Williams, now at Carlton, and Collingwood’s Hill, the reigning Norm Smith medallist, have been in constant touch since his homophobic slur during Gather Round. His closest confidant and biggest supporter in recent weeks at Port, Sam Powell-Pepper, suffered a season-ending knee injury against St Kilda last Friday.
‘I’m not a great speaker, but I’d like to get to the point of being able to speak to people and try to help them learn from my mistake.’
Jeremy Finlayson
“The last 2½ years ... It’s been a rollercoaster few years,” said the now 28-year-old, whose wife Kellie’s cancer diagnosis took place late in the couple’s pregnancy.

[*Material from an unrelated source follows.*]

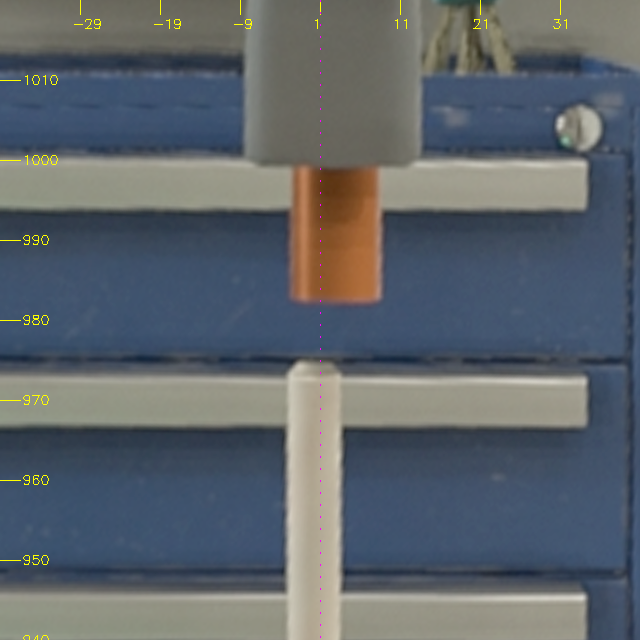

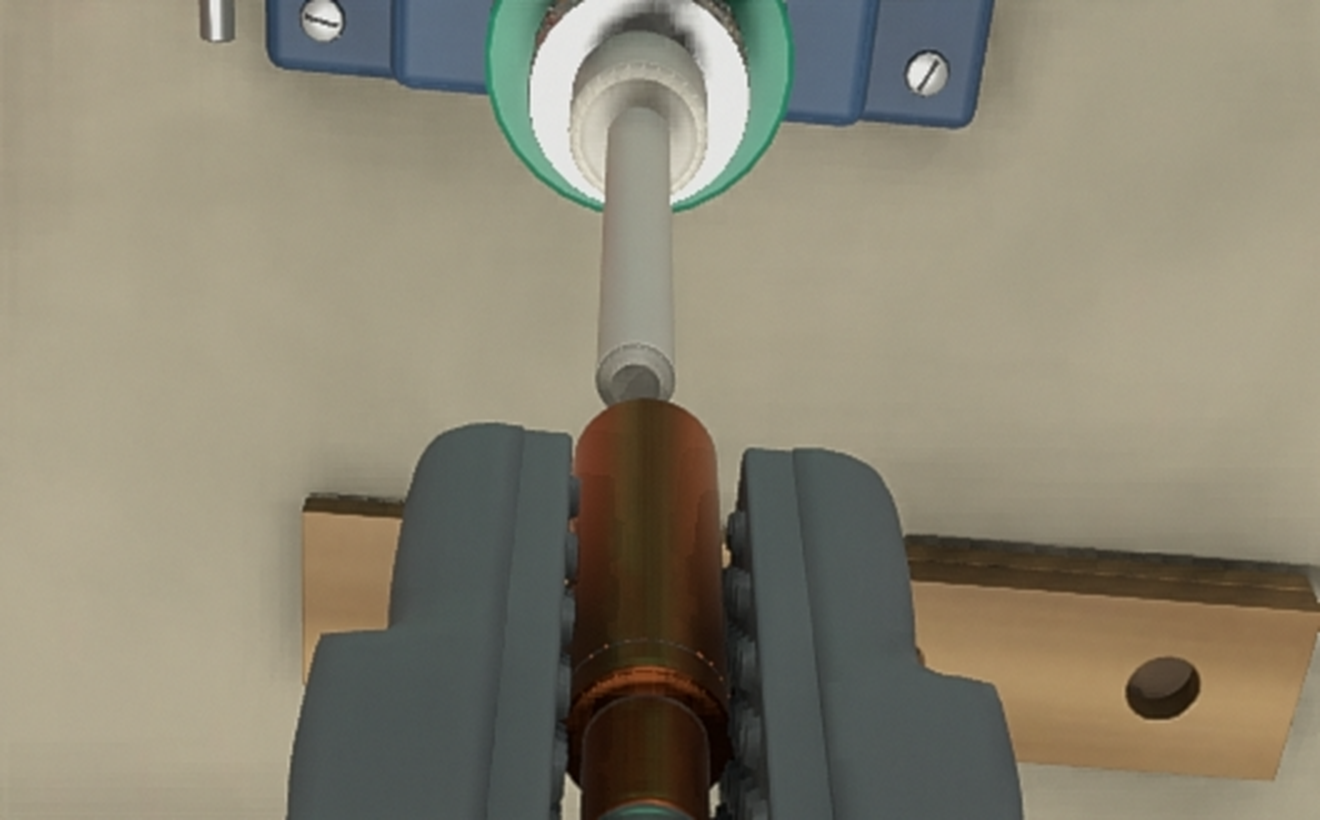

A public advocate for awareness of the illness, which began in her bowel and has spread to her lungs, Kellie is in Darwin working on a book about her journey but was returning to Adelaide for the Adelaide-Port clash.
Finlayson said his wife, a Port Lincoln girl who met the young GWS Academy product when she was in Sydney for a Justin Bieber concert, recently ceased chemotherapy and radiation treatment and has embarked on alternative treatments.
Kellie’s mother, Jane Gardner, who suffers serious health problems of her own, lives with the couple and 2½-year-old Sophia to help with the demands of their daily existence, which Finlayson knows remains fragile.
Of the future, he said only: “I don’t let myself think about it.” But he will not forget in a hurry breaking the news to his wife on the Friday night during round four that he might be “in deep trouble”.
“Kellie’s fighting for her life,” said Finlayson, “and for this to happen to her too when she’s done nothing ... She’s been more just supportive, and we’ve talked about it a lot at home.
“We’ve explained it to our daughter and even though she’s only two, she knows that Daddy is in trouble – that Daddy did something bad and that he used a naughty word. We need to keep explaining that to her as she grows up.”
On Tuesday, when he spoke with this masthead, Finlayson was hopeful of returning to the senior side for Thursday night’s Showdown, where he fully expected – if playing – to be on the worst of the receiving end of the Crows home crowd, reminding him of what he said during the Essendon game.
“I’ve been copping it for three weeks since I’ve done it,” he said, shrugging. “Like I said, it’s not about what I’m going to have to put up with – it’s what I did to hurt so many people.
“They can say what they want to say – I know what I need to do. In footy, I want to win for this club, I want to pay them back. If I can control my role in the team ... I’ve done the wrong thing and I’ve got to control what comes my way.
“And after that, it’s not going to be about what I did, but what I do to correct it. If I can drag people along in that, I’ll drag people along.
“I don’t want people to go through what I went through, and I don’t want other people to go through that feeling of pain that I might have caused.”